SiC semiconductors take the heat out of the cloud computing myth

Cloud computing is a myth. That doesn't mean it doesn't exist, doesn't work, or isn't a vital part of the global digital infrastructure. But the image that the term "cloud computing" conjures up of an immaterial source of on-demand, infinite computing power doesn't match reality.

Cloud computing, at its core, is millions of vast data centers packed with sophisticated servers that rely on advanced cooling systems and complex power supplies to convert electrical energy into heat to perform calculations. Whether you save a file to Dropbox or open a web page, every bit of data that effortlessly travels between client and server comes with a direct energy cost.

Cloud computing is essential to concepts such as the Internet of Things (IoT) and the rollout of 5G networks, playing a key role in both implementing the network infrastructure and handling the vast amounts of data that will flow across the network once it is in place. The low latency of 5G networks will also enable algorithms running in cloud computing data centers to interface with autonomous vehicles and make real-time decisions about traffic management and routing options.
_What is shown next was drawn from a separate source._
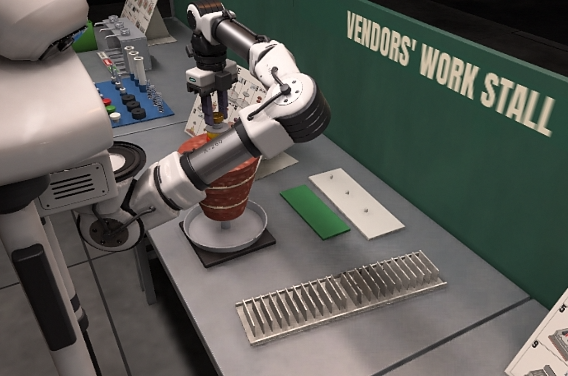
The amount of computing done in cloud data centers will grow exponentially over the next decade, with Gartner predicting worldwide public cloud services revenue to grow 17.5% to $214.3 billion in 2019, but at the same time, the amount of energy consumed will increase. Even small improvements in system-wide energy efficiency can result in significant energy savings across the data center.

One place to start is by making data center power supplies more efficient. A simple way to do this is by replacing existing silicon MOSFETs with silicon carbide parts. These parts can switch at higher frequencies, allowing for more efficient power conversion, and can also run hotter than their silicon equivalents, reducing the strain on data center cooling systems.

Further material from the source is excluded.